I recently tried verilator-3.810, but out of the box it needs a little help with the primitives.
So what (linting) tools do you use to deal with the not-so-strict syntax of verilog?
I have never used a free linting tool, such as the one you mentioned (verilator).
My only experience has been with (expensive) commercial linting tools. Thus far, every one I have used has required me to spend time to customize the rule-set to filter out checks which I consider unimportant. For example, by default, every tool generates many warnings related to signal naming conventions. Since these in no way affect how RTL is synthesized to gates or lead to simulation issues, I choose to disable them.
The Spyglass tool (Atrenta) seems to have the widest range of capabilities, but also requires quite a bit of set-up. I like the Hal tool (Cadence) because it is very easy to start using right away (but, it too requires some set-up).

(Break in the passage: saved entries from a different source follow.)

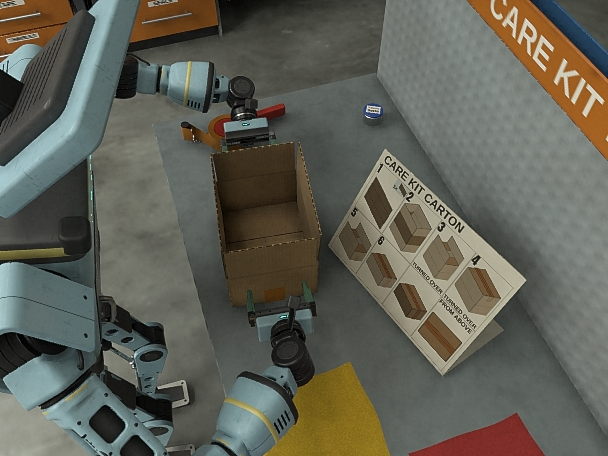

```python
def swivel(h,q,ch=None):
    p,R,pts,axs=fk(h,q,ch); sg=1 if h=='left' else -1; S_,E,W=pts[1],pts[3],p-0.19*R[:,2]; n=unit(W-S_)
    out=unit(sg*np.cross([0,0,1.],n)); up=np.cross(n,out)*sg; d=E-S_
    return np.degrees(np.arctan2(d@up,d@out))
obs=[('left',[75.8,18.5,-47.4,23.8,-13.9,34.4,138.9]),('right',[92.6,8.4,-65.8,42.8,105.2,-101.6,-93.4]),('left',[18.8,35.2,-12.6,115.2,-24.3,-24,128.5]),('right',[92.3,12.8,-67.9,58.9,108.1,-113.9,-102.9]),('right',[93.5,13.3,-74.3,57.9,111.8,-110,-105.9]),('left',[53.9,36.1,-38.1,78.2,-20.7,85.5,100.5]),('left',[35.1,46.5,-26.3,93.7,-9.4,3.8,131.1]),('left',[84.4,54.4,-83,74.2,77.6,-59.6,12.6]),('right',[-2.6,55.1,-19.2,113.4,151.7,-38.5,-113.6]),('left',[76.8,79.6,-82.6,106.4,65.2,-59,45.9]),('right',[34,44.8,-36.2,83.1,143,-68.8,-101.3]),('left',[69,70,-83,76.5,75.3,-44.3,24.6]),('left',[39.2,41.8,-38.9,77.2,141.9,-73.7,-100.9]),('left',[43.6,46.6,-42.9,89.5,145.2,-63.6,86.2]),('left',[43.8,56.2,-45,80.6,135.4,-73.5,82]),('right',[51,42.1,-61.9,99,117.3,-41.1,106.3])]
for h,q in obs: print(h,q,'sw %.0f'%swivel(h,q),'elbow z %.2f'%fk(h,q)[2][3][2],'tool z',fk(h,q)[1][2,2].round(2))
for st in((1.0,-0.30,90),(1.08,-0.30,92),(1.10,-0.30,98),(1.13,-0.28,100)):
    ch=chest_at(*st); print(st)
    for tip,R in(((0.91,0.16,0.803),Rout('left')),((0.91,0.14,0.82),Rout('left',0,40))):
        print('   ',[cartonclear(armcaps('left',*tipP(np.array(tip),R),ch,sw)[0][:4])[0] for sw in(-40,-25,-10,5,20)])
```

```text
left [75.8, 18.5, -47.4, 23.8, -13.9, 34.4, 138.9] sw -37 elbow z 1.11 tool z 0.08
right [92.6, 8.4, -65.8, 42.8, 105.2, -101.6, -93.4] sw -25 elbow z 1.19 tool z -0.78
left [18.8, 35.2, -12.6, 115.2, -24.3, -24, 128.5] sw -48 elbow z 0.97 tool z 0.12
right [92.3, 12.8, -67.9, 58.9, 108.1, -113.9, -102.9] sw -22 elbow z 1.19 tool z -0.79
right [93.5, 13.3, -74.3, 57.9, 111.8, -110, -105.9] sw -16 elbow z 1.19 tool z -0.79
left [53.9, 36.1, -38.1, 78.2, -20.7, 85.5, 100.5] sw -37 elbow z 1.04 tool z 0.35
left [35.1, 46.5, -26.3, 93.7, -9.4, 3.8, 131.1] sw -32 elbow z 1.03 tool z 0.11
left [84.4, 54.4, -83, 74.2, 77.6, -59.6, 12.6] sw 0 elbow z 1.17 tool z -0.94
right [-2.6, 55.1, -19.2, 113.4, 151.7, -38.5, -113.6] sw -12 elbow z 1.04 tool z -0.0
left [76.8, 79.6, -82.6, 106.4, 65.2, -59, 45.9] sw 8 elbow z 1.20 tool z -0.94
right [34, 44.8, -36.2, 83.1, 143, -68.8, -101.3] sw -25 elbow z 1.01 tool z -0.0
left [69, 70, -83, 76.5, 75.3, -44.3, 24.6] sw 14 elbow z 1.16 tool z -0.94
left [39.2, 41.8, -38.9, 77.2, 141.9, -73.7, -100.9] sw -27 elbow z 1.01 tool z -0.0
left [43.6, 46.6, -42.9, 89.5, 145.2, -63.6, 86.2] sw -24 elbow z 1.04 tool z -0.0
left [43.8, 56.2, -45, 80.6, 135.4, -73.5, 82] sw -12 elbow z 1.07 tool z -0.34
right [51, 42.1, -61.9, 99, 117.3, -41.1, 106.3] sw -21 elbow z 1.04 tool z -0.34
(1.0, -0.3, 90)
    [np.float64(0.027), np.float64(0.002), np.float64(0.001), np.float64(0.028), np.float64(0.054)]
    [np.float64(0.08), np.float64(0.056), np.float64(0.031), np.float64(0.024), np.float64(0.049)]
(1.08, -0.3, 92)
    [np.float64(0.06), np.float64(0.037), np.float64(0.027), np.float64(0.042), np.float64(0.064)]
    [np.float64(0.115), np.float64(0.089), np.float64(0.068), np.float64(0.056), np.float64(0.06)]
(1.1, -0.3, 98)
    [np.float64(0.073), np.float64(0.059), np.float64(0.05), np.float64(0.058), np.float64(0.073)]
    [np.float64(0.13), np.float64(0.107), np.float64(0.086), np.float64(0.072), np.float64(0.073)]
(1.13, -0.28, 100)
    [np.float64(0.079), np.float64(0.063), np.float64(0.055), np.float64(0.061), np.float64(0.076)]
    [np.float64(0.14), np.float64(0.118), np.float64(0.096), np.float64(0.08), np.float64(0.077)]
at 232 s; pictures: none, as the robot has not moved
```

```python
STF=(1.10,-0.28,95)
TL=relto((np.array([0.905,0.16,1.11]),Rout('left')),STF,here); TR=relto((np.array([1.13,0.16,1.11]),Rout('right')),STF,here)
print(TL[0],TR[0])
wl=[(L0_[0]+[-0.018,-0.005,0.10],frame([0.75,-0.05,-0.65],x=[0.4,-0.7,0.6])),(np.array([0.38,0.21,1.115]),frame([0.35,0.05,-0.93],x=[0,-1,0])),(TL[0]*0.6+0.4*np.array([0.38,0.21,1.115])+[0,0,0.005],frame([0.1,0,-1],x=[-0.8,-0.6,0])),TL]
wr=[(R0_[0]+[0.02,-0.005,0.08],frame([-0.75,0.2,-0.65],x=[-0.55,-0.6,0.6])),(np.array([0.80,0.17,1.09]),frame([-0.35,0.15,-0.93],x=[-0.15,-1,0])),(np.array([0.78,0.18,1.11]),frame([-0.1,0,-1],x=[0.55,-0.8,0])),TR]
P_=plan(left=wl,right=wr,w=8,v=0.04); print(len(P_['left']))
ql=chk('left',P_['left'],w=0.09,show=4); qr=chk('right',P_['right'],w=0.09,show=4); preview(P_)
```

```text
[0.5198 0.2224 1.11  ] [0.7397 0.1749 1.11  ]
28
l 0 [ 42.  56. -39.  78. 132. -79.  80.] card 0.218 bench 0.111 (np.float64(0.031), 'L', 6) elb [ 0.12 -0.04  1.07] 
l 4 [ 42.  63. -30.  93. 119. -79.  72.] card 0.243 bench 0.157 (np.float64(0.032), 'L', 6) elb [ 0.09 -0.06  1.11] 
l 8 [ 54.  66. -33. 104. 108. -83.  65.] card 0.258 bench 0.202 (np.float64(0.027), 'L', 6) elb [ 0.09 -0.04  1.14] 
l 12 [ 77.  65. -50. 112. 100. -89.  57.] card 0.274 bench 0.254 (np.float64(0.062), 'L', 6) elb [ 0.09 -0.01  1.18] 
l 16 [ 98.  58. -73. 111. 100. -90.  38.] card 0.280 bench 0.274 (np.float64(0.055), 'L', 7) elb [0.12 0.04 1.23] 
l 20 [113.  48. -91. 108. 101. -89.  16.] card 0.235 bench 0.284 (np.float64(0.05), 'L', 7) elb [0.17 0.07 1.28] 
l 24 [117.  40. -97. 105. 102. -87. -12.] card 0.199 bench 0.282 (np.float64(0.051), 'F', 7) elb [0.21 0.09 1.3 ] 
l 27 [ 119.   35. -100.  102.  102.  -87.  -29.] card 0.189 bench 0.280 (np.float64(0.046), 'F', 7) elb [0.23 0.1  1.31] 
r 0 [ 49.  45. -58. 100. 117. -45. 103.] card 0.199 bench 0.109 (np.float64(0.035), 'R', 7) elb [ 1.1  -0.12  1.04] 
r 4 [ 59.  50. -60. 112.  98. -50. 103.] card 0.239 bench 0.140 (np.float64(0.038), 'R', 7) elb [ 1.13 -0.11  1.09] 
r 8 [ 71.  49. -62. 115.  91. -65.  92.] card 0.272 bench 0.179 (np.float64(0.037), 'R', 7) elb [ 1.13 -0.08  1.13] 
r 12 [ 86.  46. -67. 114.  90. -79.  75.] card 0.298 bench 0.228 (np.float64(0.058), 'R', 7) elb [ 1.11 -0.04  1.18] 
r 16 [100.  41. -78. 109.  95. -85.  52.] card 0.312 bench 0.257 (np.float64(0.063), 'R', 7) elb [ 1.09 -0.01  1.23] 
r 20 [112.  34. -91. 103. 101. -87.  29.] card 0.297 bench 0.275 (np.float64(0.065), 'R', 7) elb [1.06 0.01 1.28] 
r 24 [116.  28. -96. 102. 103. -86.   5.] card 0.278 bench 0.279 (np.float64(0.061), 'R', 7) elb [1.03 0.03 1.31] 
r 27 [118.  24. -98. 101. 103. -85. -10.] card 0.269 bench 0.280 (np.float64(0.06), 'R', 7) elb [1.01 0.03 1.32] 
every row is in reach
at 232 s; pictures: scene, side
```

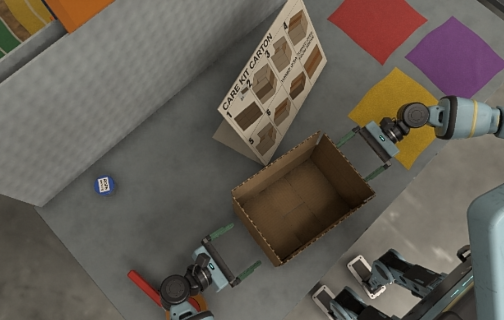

In my experience, it's generally not worth it. Anything I've tried needs loads of initial setup because out-of-the-box they try to check everything. But each shop has it's own coding standards - so you spend loads of time seasoning the linter to taste. Then once you try to integrate IP or code from another section of the company (which generally have a different idea of nice code), the linter goes mental, so you end up saying, wire im_happy = Verdi_happy & simulator_happy & synth_happy;
I also have used Spyglass and, like toolic indicated, it requires setting up a run script just to check even one file and the default checks complain about useless things like unloaded bits on array data types. Conformal will also output quite a bit of detail for its RTL warnings and you would have to have certain modules excluded anyway, if Formal Verification is part of your flow. Like Spyglass it requires a bit of setup.
Despite having access to these tools I only use them at the very end. During coding and validation I use VCS with lint checks turned on, and fix anything Verdi complains about. This catches quite a bit and does not require any configuration/script files to use. Neither are free(or cheap).
Ascent Lint from Real Intent is pretty good. It runs fast and is easy to set up.